By Pension and Benefits Editorial Staff
Even accounting for unplanned expenses due to COVID-19 testing and treatment, overall health care costs are likely to be lower in 2020 than was projected prior to the pandemic, according to experts at a recent Segal webinar. Jason Jossie, associate actuarial consultant at Segal, and Kirsten Schatten, senior vice president and consulting actuary at Segal, noted that most plans are experiencing lower overall costs because of delayed and cancelled care from March through May.
Direct costs of COVID-19. According to Jossie, the direct costs of COVID-19 testing have averaged 1 percent to 4 percent of monthly medical expenses since March. He noted that there are “significant variations” from plan to plan, with some plans experiencing no COVID-19 expenses and some plans seeing monthly plan costs for coronavirus in the 30 percent to 40 percent range.

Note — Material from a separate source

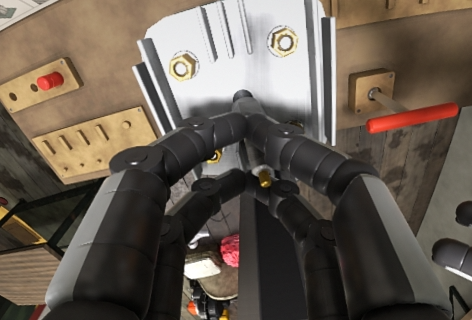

“Any particular plan’s experience is really contingent on a myriad of factors,” he said. “The biggest factor is location. Another factor is the population’s risk factors, and how many plan members have chronic conditions.”
Delayed care. Schatten explained the implication of delayed and cancelled care on overall health care costs in 2020. For claims paid January through June, total claims have been down approximately 11 percent, she noted.

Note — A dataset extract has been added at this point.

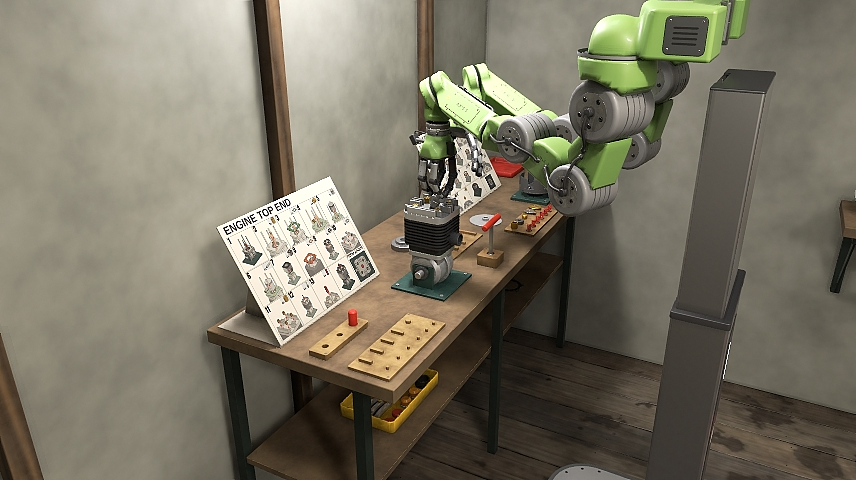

“The big question is: what is the pent-up demand, or the long-term implications of the under-utilization of services?” she asked. “We are making assumptions that approximately half of the care that was delayed or canceled from March to May is expected to be rescheduled. We also think that some preventive care or maintenance visits will just be postponed until the next regularly scheduled appointment. But the magnitude of this is definitely uncertain.”

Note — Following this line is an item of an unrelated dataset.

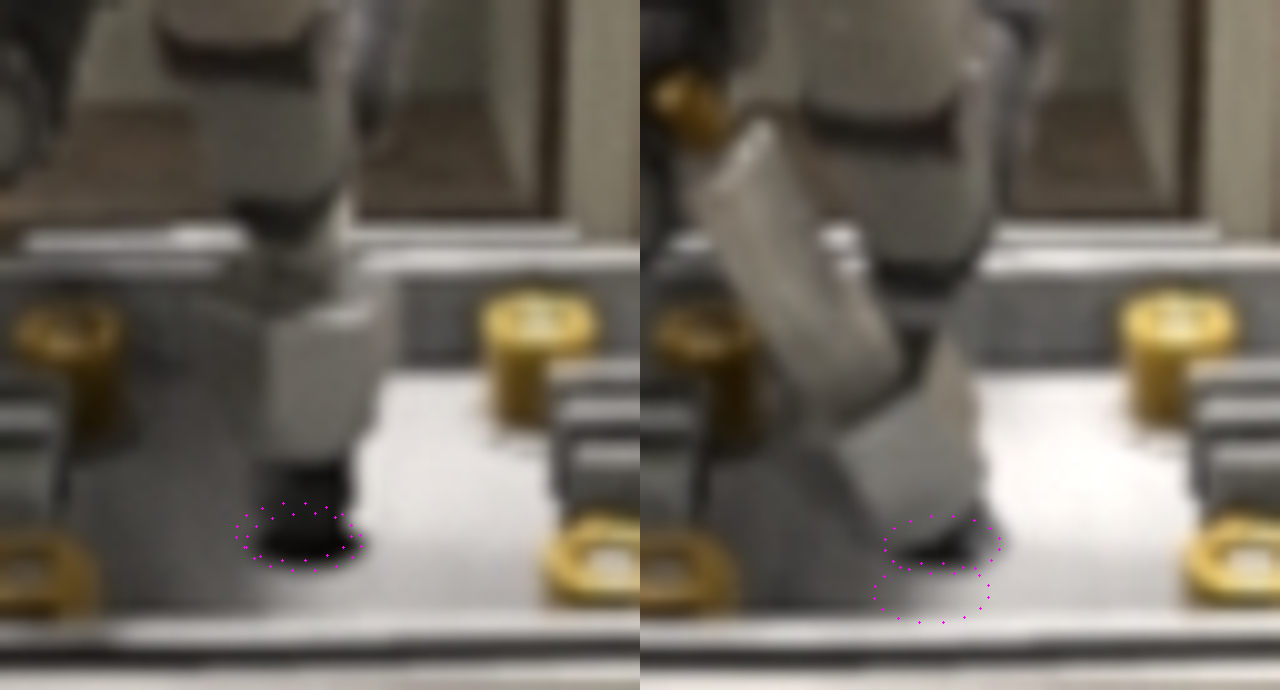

The result. The indirect savings from delayed or cancelled care is expected to be approximately 3 percent to 7 percent, Jossie noted. “When we add in the direct costs for COVID-19 testing and treatment, health care expenses are expected to be about 1 percent to 5 percent lower than pre-pandemic expectations,” he said. “So, if your plan was expecting a 7 percent increase for 2020, now it might be more like 2 percent to 6 percent, depending on your region and the overall health of your population.”
Next steps. Fully insured health plans should take action, Schatten said. “Be sure to request premium refunds or premium credits from your vendors,” she concluded. “We have seen how much utilization has gone down, so if you were paying a fully insured premium, you should definitely be talking to vendors about getting discounts from them to account for the drop in utilization.”
Also, plans should monitor costs monthly, and “consider updating budget forecasts more frequently than you have in the past,” Schatten commented. “This is a very fluid situation, with a lot of unknowns.”